Vet's Corner 9/2022

Braun U, Reif C, Nuss K, Hilbe M, Gerspach C (2020): Clinical, laboratory and ultrasonographic findings in 87 cows with type-4 abomasal ulcer. BMC Veterinary Research (2019) 15:100; https://doi.org/10.1186/s12917-019-1844-6

Veterinary Record Open

Labmagenulcera werden in fünf Stadien eingeteilt. Als Typ 1-Ulcera gelten nicht-perforierende, oberflächliche Schleimhautdefekte ohne nennenswerte Blutung. Auch Typ 2-Ulcera sind nicht-perforierend, allerdings sind hier massive intraluminale Blutungen durch die Erosion eines grösseren Gefässes nachweisbar.
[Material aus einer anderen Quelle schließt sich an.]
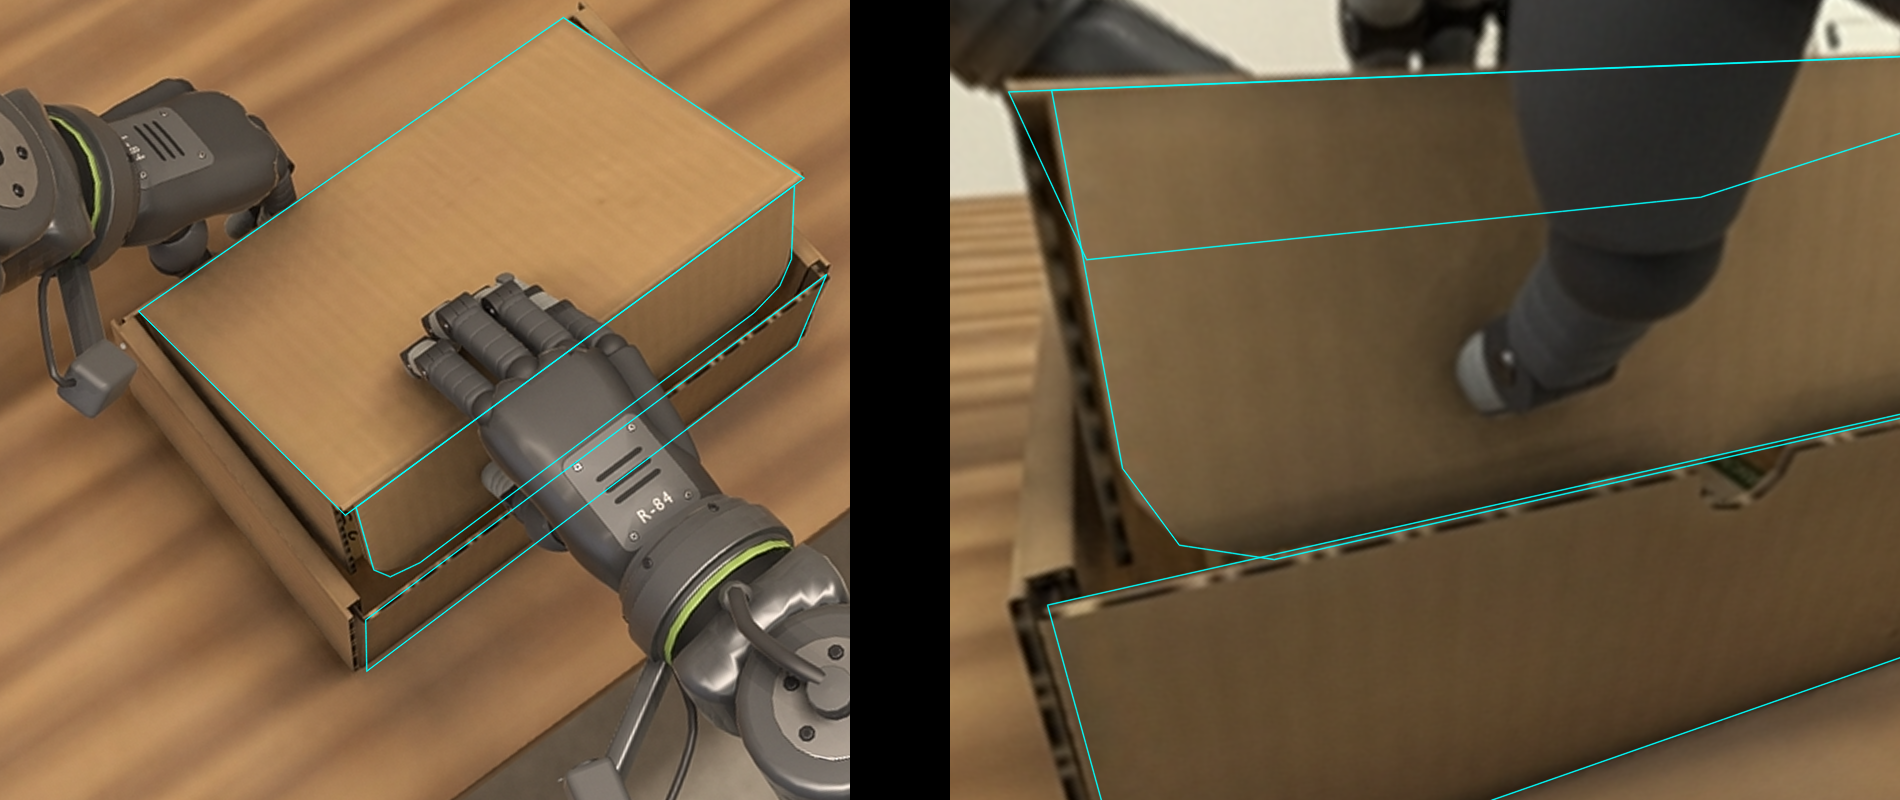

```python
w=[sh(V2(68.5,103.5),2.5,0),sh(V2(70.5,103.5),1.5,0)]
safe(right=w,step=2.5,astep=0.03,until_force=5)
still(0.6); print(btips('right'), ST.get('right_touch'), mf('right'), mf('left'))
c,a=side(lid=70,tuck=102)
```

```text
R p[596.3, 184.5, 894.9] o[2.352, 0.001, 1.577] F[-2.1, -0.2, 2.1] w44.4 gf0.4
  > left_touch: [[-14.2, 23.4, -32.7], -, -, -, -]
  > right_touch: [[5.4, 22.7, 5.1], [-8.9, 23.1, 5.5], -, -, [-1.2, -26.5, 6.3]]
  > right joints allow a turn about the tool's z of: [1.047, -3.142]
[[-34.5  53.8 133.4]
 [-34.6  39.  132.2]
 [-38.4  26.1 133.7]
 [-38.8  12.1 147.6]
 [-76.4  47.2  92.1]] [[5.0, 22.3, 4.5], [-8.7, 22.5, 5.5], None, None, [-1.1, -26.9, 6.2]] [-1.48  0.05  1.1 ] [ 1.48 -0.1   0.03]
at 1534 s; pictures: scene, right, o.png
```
Typ 3-Ulcera sind perforierend mit einer fokalen Peritonitis, während bei Typ 4-Ulcera eine Perforation des Labmagens einhergehend mit generalisierter, diffuser Peritonitis aufgrund der Kontamination der Bauchhöhle mit Ingesta nachweisbar ist.
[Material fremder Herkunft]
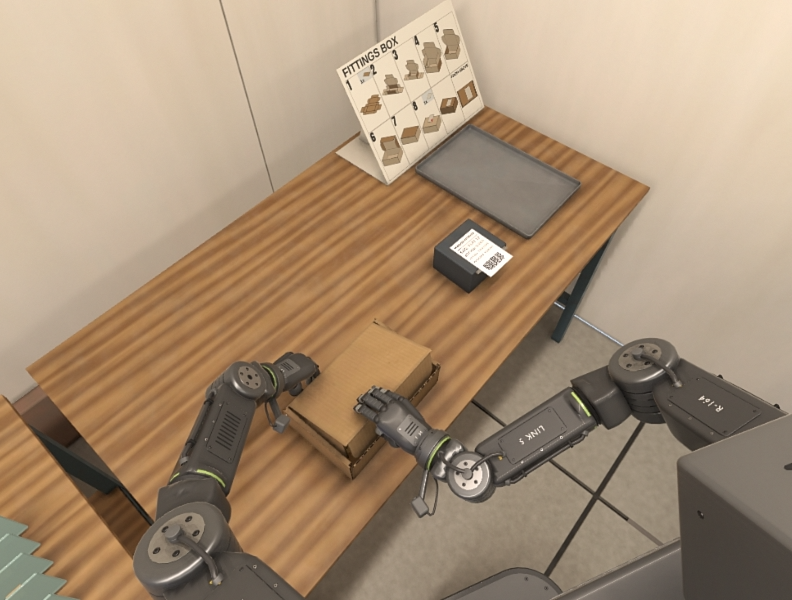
Im Rahmen dieser retrospektiven Studie wurden die klinischen, laborklinischen, sonographischen und pathomorphologischen Befunde bei 87 Kühen im Alter zwischen 2 und 10 Jahren mit Typ 4-Ulcus ausgewertet. Als besonders typische klinische Befunde ergaben sich ein deutlich reduziertes Allgemeinbefinden mit deutlicher Anorexie (100%), injizierten Episkleralgefässen (77%), Pansenatonie (73%), Tachycardie (68%), Tachypnoe (65%), positiven Fremdkörpertests (58%), verminderter Hauttemperatur (53%), Fieber (49%), verminderter Unterdruck in der Bauchhöhle gemäss Befund bei der rektalen Untersuchung (39%), aufgekrümmte Rückenlinie (28%).
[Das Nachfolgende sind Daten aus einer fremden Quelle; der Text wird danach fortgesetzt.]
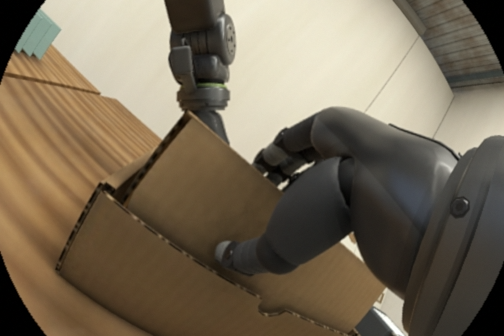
Laborklinisch waren auffallend eine Hypokaliämie (72%), Hämokonzentration (69%), Azotämie (56%), metabolische Azidose (49%), Hyperfibrinogenämie (45%), Leukopenie (35%) und Hypoproteinämie (29%). Bei 87% der untersuchten Kühe ergaben sich sonographisch Hinweise auf eine lokale oder generalisierte Peritonitis.  Im Rahmen der Sektion wurde bei allen Tieren ein Typ 4-Ulcus sowie eine generalisierte Peritonitis nachgewiesen; zusätzlich hatten 36 Kühe Typ 1-Ulcera, 6 Kühe hatten Typ 2-Ulcera und eine Kuh hatte ein Typ 3-Labmagengeschwür.

Die Autoren konstatieren, dass bei Typ 4-Ulcera eine Schock-induzierte Hämokonzentration im Unterschied zu Kühen mit Fremdkörpererkrankung typisch ist. Eine korrekte Diagnose allein auf Grundlage klinischer Befunde ist kaum möglich. Die zusätzliche Bestimmung des Hämatokrits und der Serumkonzentration des Gesamtproteins, Sonographie und die Beurteilung der Peritonealflüssigkeit repräsentieren jedoch Optionen, um bei der Mehrzahl der Patienten eine korrekte Diagnose zu stellen und eine möglichst zeitnahe Euthanasie aufgrund der infausten Prognose zu veranlassen.